Suu Kyi is accused of violating the terms of her house arrest after an American stayed at her home without official permission. The offense is punishable by up to five years' imprisonment.

The Nobel Peace laureate has been in detention without trial for more than 13 of the past 19 years. She was due to be released next week.

Meantime U.S. Secretary of State Hillary Rodham Clinton says it's "outrageous" that Myanmar's military-led government is still holding Suu Kyi in detention.

Clinton told lawmakers Wednesday at a Capitol Hill hearing that the junta is holding Suu Kyi merely because she is politically popular.

Clinton says elections scheduled in Myanmar for next year are "illegitimate" even before they begin because of the way the junta has treated the Nobel Peace laureate.

Suu Kyi has been in detention without trial for more than 13 of the past 19 years. She is accused of violating the terms of her house arrest after an American man stayed at her home without official permission.

US Secretary of State Hillary Clinton said Wednesday it is "outrageous" that Myanmar had put pro-democracy icon Aung San Suu Kyi on trial but hoped it would end soon and she would be released.

Clinton, speaking to a Senate subcommittee overseeing State Department funding, said the Obama administration was trying to see if third countries could pressure the military junta in Yangon to obtain her release.

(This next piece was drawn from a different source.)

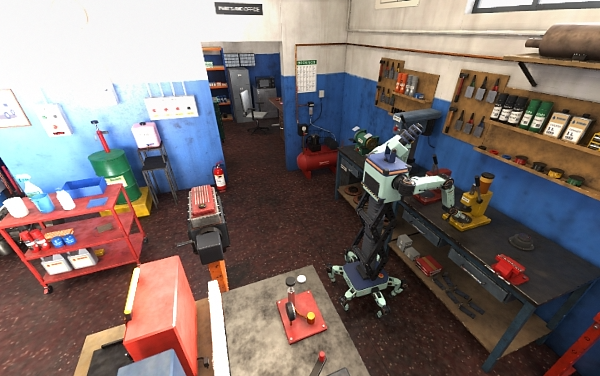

"Clearly China, India and others are major players," Clinton said, suggesting these countries would be approached.

"We're going to try (to push for her release), and I don't think I can make any kind of assurance because we don't know whether we will have any success in convincing them otherwise," Clinton told the senators.

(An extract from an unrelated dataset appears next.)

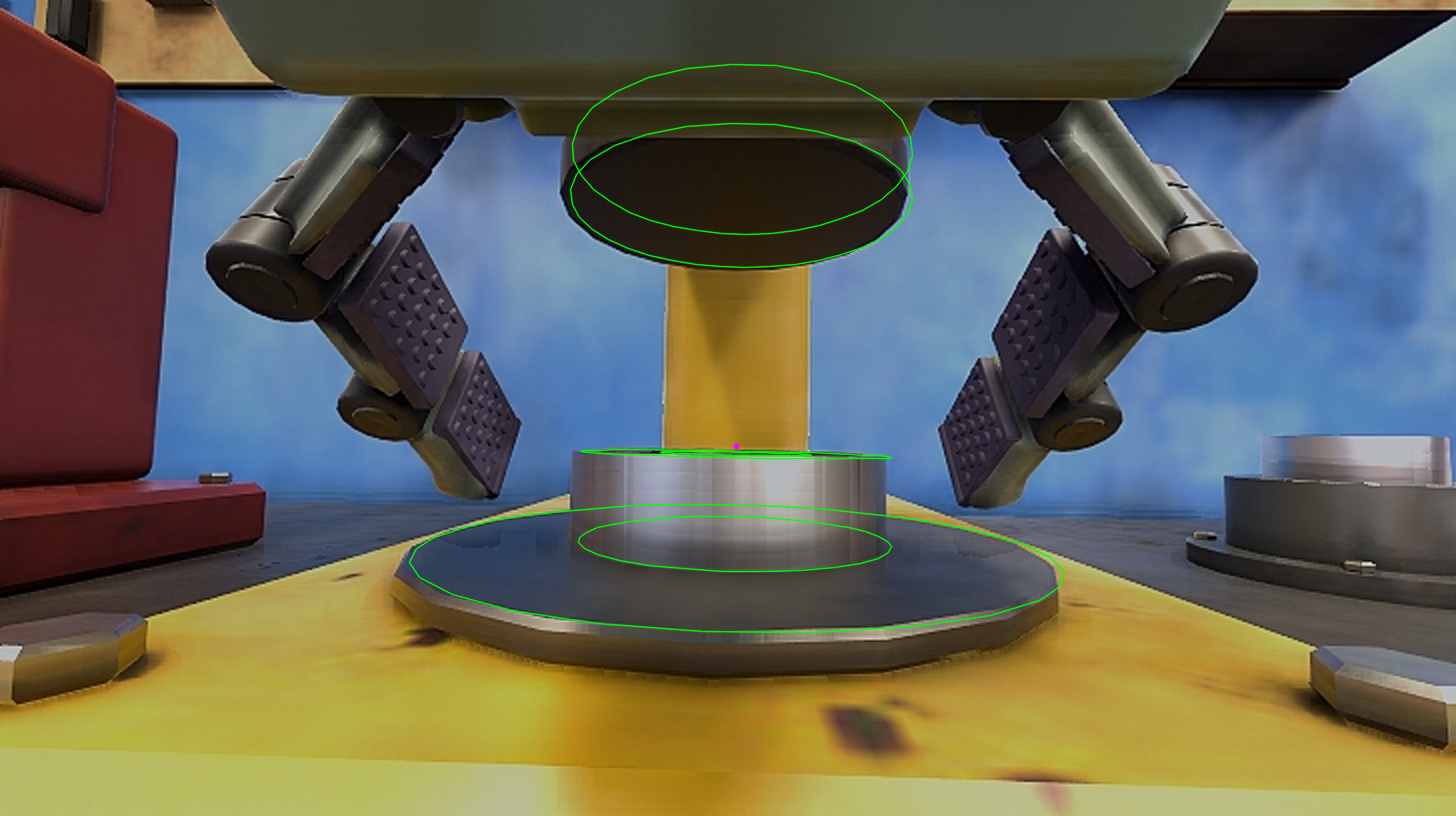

"But it is outrageous that they are trying her and that they continue to hold her because of her political popularity and they intend to hold elections in 2010," the chief US diplomat said.

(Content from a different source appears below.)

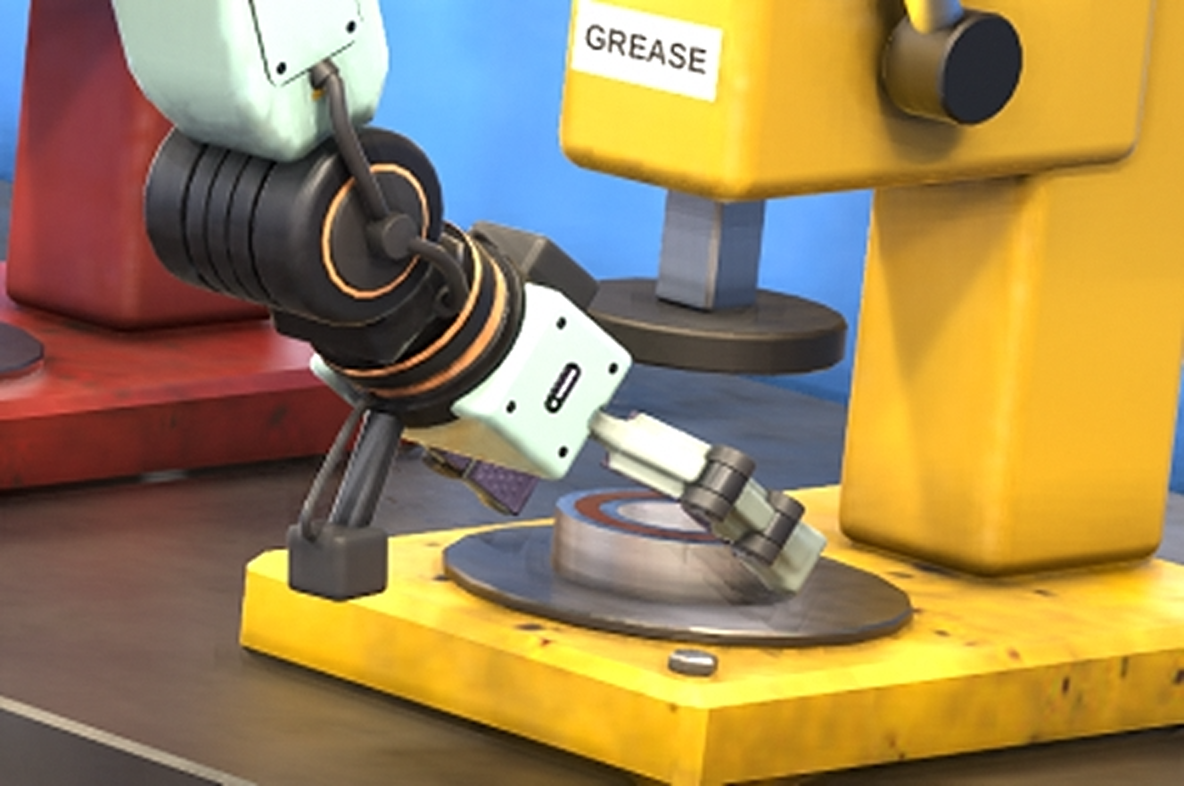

These elections from the beginning "will be illegitimate because of the way that they have treated her," she continued.

"So it is our hope that this baseless trial will end with a quick release of her and then a return to some political involvement eventually by her and her party," she added.

Aung San Suu Kyi went on trial on Monday on the charges of breaching the terms of her house arrest over a bizarre incident in which an American swam to her lakeside house.

The charges carry a jail term of up to five years and would stretch her detention past its supposed expiry date this month and through controversial elections due in 2010.

John Yettaw, 53, who was held for sneaking into Suu Kyi's house and staying there for two days before he was caught, was also put on trial on charges of breaking the security law and immigration conditions.

Yettaw, 53, apparently used a pair of homemade flippers to swim across a lake to her crumbling residence in an apparent show of solidarity, but Aung San Suu Kyi's main lawyer Kyi Win said they had asked him to leave.